- O'Connell Street looking north, 2026
- North end South end
- Coordinates: 34°54′07″S 138°35′40″E﻿ / ﻿34.9020°S 138.5945°E (North end); 34°54′34″S 138°35′50″E﻿ / ﻿34.9094°S 138.5971°E (South end);

General information
- Type: Street
- Location: North Adelaide
- Length: 850 m (0.5 mi)

Major junctions
- North end: Main North Road North Adelaide
- Prospect Road
- South end: King William Road North Adelaide

Location(s)
- LGA(s): City of Adelaide
- Major suburbs: North Adelaide

Highway system
- Highways in Australia; National Highway • Freeways in Australia; Highways in South Australia;

= O'Connell Street, North Adelaide =

Street in North Adelaide, South Australia

O'Connell Street is the main north–south route through North Adelaide, South Australia and is heavily-trafficked by north-suburban commuters to Adelaide city centre. At its northern end it intersects with Barton Terrace West and the commencement of Prospect and Main North roads. At its southern end it abuts Brougham Gardens and intersects with Brougham Place and the commencement of King William Road. It is considered to be one of two major shopping and dining strips within North Adelaide, the other being Melbourne Street.

==History==
The street was named on 23 May 1837 at a meeting between the Governor John Hindmarsh, the Colonial Secretary Robert Gouger and several advisers including judge John Jeffcott.
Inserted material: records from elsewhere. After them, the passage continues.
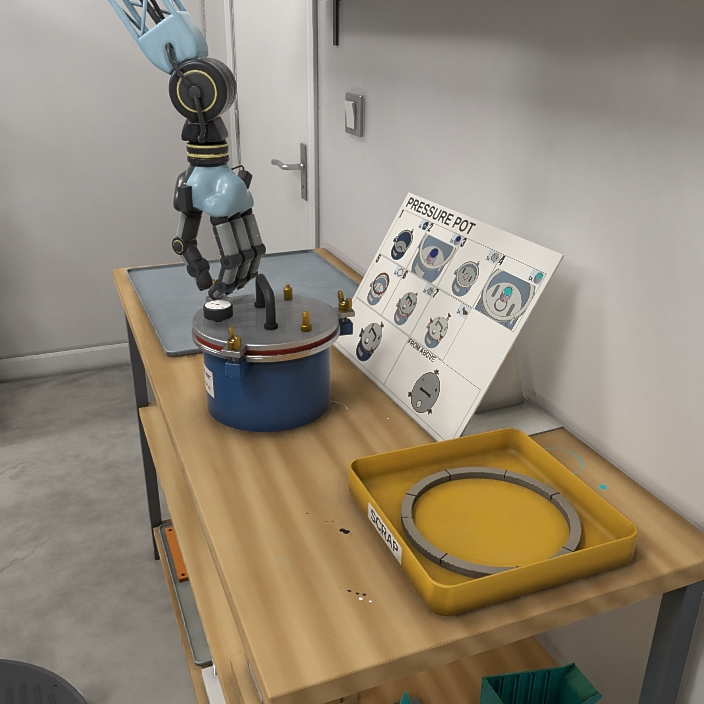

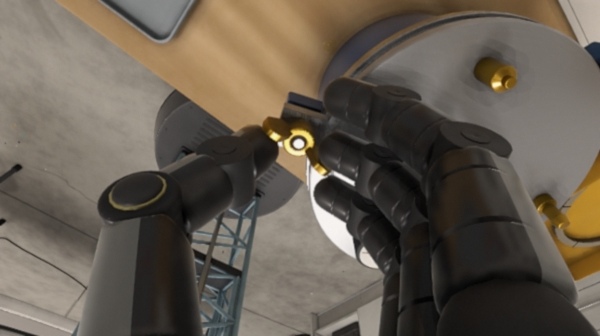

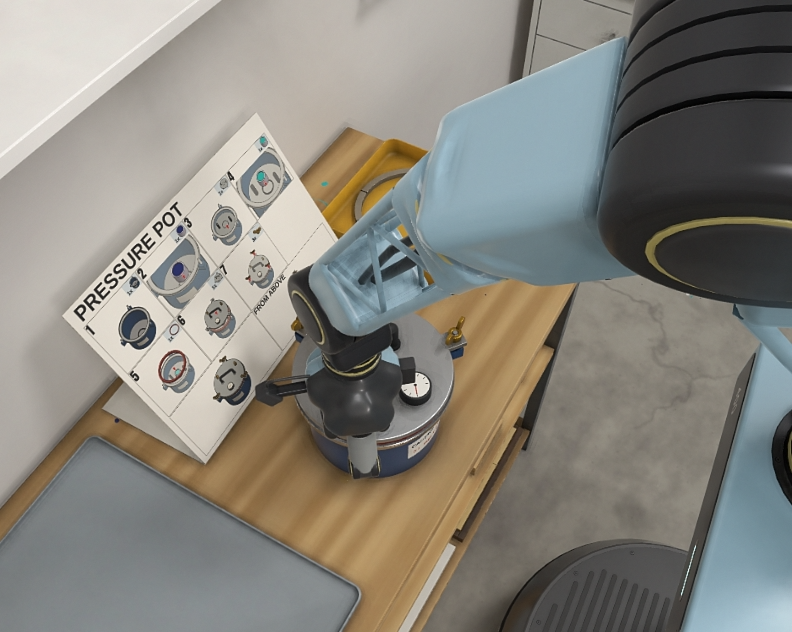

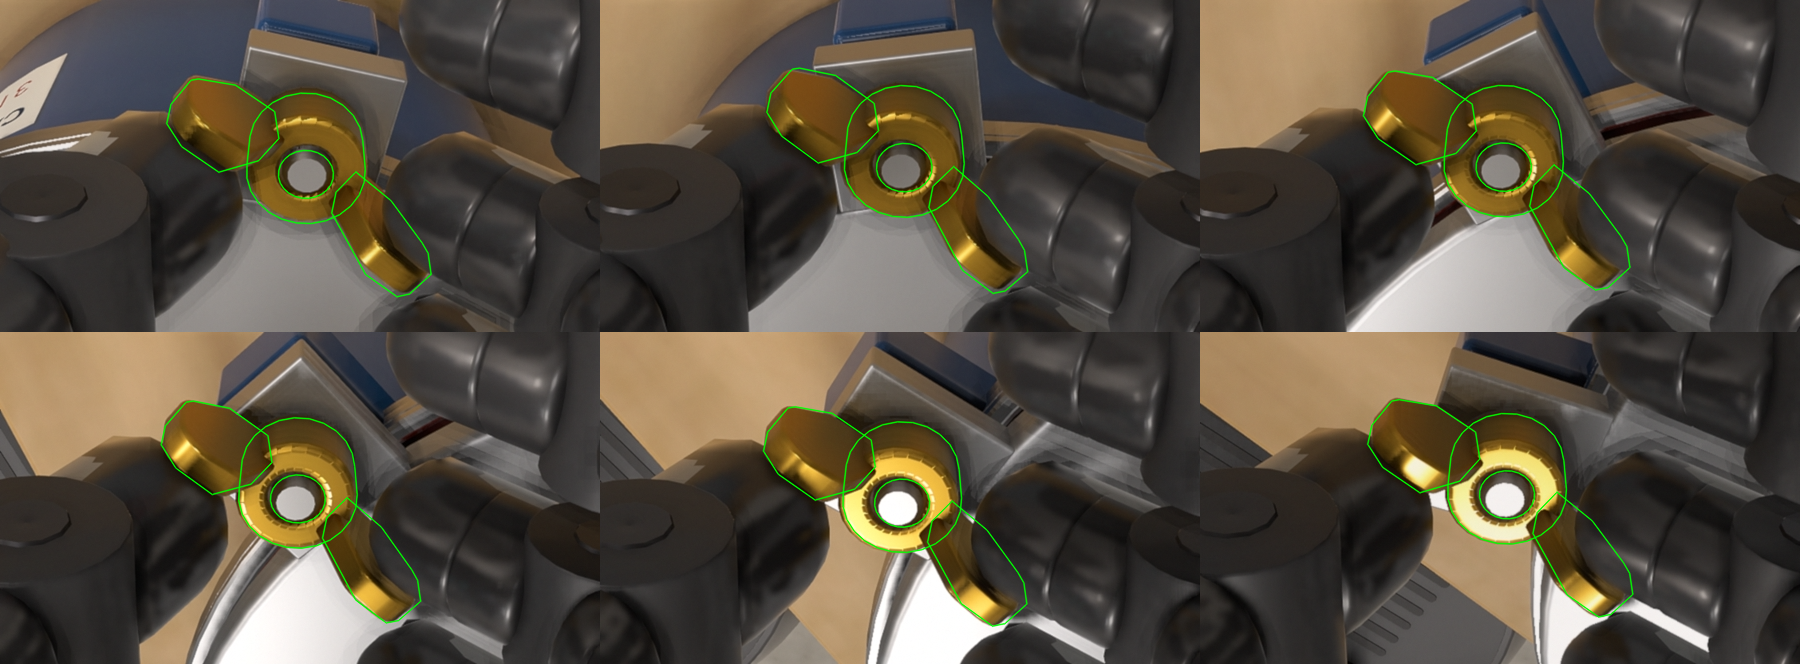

It has been suggested that it was not named, as might have been presumed, for Irish political leader and Catholic emancipist Daniel O'Connell who was then at the peak of his career, but his son parliamentarian Maurice O'Connell, a fellow student of Jeffcott's at Trinity College and fellow expatriate of Tralee, County Kerry.

Originally, Jeffcott Street was intended to be the main north–south thoroughfare through North Adelaide, but drainage problems in the vicinity led to the opening up of the link through Brougham Gardens from King William Street and the resultant access to enter Adelaide city most directly from the north via O'Connell Street.